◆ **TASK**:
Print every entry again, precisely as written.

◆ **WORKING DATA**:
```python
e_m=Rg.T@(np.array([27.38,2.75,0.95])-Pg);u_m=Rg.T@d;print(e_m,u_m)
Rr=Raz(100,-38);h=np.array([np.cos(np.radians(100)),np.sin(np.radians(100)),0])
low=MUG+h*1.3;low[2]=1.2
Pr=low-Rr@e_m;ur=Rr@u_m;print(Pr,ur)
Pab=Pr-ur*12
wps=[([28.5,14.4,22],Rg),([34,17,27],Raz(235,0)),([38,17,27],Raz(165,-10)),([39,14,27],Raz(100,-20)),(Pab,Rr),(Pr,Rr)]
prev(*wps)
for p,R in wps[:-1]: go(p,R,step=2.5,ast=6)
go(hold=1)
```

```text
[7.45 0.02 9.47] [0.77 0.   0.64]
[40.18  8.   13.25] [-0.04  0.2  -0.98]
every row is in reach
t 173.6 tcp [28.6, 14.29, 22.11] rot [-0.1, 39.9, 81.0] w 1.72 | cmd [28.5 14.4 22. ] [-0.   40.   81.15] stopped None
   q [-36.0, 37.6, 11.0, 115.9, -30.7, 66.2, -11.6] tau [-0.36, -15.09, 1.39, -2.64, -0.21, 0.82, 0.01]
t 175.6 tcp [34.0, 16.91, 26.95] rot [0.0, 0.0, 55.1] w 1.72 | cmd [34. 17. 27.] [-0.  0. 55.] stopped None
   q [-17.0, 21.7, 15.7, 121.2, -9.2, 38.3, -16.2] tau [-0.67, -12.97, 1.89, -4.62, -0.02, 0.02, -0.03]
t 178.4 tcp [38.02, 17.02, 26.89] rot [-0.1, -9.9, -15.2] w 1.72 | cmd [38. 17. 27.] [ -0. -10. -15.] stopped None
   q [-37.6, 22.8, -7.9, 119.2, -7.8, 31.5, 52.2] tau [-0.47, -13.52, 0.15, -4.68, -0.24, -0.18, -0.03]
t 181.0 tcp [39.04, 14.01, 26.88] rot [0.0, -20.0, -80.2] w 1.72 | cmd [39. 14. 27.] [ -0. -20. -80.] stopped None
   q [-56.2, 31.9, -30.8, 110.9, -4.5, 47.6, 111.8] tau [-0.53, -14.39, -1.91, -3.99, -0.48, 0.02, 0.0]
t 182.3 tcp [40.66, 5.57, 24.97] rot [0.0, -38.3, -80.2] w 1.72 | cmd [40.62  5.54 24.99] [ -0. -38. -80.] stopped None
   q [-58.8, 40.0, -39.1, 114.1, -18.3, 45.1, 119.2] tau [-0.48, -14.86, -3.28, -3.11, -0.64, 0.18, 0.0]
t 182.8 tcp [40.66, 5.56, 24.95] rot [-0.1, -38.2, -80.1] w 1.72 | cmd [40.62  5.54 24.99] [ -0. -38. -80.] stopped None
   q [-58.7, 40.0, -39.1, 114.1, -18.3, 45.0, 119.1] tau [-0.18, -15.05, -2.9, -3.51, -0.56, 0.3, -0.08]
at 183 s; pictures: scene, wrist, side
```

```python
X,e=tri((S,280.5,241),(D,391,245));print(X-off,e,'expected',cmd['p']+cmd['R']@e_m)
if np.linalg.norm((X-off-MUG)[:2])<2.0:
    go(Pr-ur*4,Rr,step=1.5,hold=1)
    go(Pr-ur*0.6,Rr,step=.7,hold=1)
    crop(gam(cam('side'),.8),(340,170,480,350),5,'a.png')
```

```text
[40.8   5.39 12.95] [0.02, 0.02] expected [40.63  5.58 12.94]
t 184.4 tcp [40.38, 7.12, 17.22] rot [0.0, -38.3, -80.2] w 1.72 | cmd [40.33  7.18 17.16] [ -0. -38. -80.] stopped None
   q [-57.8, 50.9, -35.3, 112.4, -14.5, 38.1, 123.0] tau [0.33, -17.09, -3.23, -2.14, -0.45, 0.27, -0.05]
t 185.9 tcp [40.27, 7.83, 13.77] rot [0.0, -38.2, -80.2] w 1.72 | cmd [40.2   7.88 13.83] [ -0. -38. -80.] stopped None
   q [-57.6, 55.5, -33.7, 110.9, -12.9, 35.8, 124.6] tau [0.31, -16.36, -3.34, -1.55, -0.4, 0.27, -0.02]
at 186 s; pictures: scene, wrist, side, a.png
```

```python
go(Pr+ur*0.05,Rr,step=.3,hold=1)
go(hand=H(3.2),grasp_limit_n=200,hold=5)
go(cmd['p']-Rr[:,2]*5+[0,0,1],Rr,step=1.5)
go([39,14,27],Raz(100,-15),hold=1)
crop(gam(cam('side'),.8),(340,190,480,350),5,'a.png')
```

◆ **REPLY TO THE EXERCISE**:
```python
e_m=Rg.T@(np.array([27.38,2.75,0.95])-Pg);u_m=Rg.T@d;print(e_m,u_m)
Rr=Raz(100,-38);h=np.array([np.cos(np.radians(100)),np.sin(np.radians(100)),0])
low=MUG+h*1.3;low[2]=1.2
Pr=low-Rr@e_m;ur=Rr@u_m;print(Pr,ur)
Pab=Pr-ur*12
wps=[([28.5,14.4,22],Rg),([34,17,27],Raz(235,0)),([38,17,27],Raz(165,-10)),([39,14,27],Raz(100,-20)),(Pab,Rr),(Pr,Rr)]
prev(*wps)
for p,R in wps[:-1]: go(p,R,step=2.5,ast=6)
go(hold=1)
```

```text
[7.45 0.02 9.47] [0.77 0.   0.64]
[40.18  8.   13.25] [-0.04  0.2  -0.98]
every row is in reach
t 173.6 tcp [28.6, 14.29, 22.11] rot [-0.1, 39.9, 81.0] w 1.72 | cmd [28.5 14.4 22. ] [-0.   40.   81.15] stopped None
   q [-36.0, 37.6, 11.0, 115.9, -30.7, 66.2, -11.6] tau [-0.36, -15.09, 1.39, -2.64, -0.21, 0.82, 0.01]
t 175.6 tcp [34.0, 16.91, 26.95] rot [0.0, 0.0, 55.1] w 1.72 | cmd [34. 17. 27.] [-0.  0. 55.] stopped None
   q [-17.0, 21.7, 15.7, 121.2, -9.2, 38.3, -16.2] tau [-0.67, -12.97, 1.89, -4.62, -0.02, 0.02, -0.03]
t 178.4 tcp [38.02, 17.02, 26.89] rot [-0.1, -9.9, -15.2] w 1.72 | cmd [38. 17. 27.] [ -0. -10. -15.] stopped None
   q [-37.6, 22.8, -7.9, 119.2, -7.8, 31.5, 52.2] tau [-0.47, -13.52, 0.15, -4.68, -0.24, -0.18, -0.03]
t 181.0 tcp [39.04, 14.01, 26.88] rot [0.0, -20.0, -80.2] w 1.72 | cmd [39. 14. 27.] [ -0. -20. -80.] stopped None
   q [-56.2, 31.9, -30.8, 110.9, -4.5, 47.6, 111.8] tau [-0.53, -14.39, -1.91, -3.99, -0.48, 0.02, 0.0]
t 182.3 tcp [40.66, 5.57, 24.97] rot [0.0, -38.3, -80.2] w 1.72 | cmd [40.62  5.54 24.99] [ -0. -38. -80.] stopped None
   q [-58.8, 40.0, -39.1, 114.1, -18.3, 45.1, 119.2] tau [-0.48, -14.86, -3.28, -3.11, -0.64, 0.18, 0.0]
t 182.8 tcp [40.66, 5.56, 24.95] rot [-0.1, -38.2, -80.1] w 1.72 | cmd [40.62  5.54 24.99] [ -0. -38. -80.] stopped None
   q [-58.7, 40.0, -39.1, 114.1, -18.3, 45.0, 119.1] tau [-0.18, -15.05, -2.9, -3.51, -0.56, 0.3, -0.08]
at 183 s; pictures: scene, wrist, side
```

```python
X,e=tri((S,280.5,241),(D,391,245));print(X-off,e,'expected',cmd['p']+cmd['R']@e_m)
if np.linalg.norm((X-off-MUG)[:2])<2.0:
    go(Pr-ur*4,Rr,step=1.5,hold=1)
    go(Pr-ur*0.6,Rr,step=.7,hold=1)
    crop(gam(cam('side'),.8),(340,170,480,350),5,'a.png')
```

```text
[40.8   5.39 12.95] [0.02, 0.02] expected [40.63  5.58 12.94]
t 184.4 tcp [40.38, 7.12, 17.22] rot [0.0, -38.3, -80.2] w 1.72 | cmd [40.33  7.18 17.16] [ -0. -38. -80.] stopped None
   q [-57.8, 50.9, -35.3, 112.4, -14.5, 38.1, 123.0] tau [0.33, -17.09, -3.23, -2.14, -0.45, 0.27, -0.05]
t 185.9 tcp [40.27, 7.83, 13.77] rot [0.0, -38.2, -80.2] w 1.72 | cmd [40.2   7.88 13.83] [ -0. -38. -80.] stopped None
   q [-57.6, 55.5, -33.7, 110.9, -12.9, 35.8, 124.6] tau [0.31, -16.36, -3.34, -1.55, -0.4, 0.27, -0.02]
at 186 s; pictures: scene, wrist, side, a.png
```

```python
go(Pr+ur*0.05,Rr,step=.3,hold=1)
go(hand=H(3.2),grasp_limit_n=200,hold=5)
go(cmd['p']-Rr[:,2]*5+[0,0,1],Rr,step=1.5)
go([39,14,27],Raz(100,-15),hold=1)
crop(gam(cam('side'),.8),(340,190,480,350),5,'a.png')
```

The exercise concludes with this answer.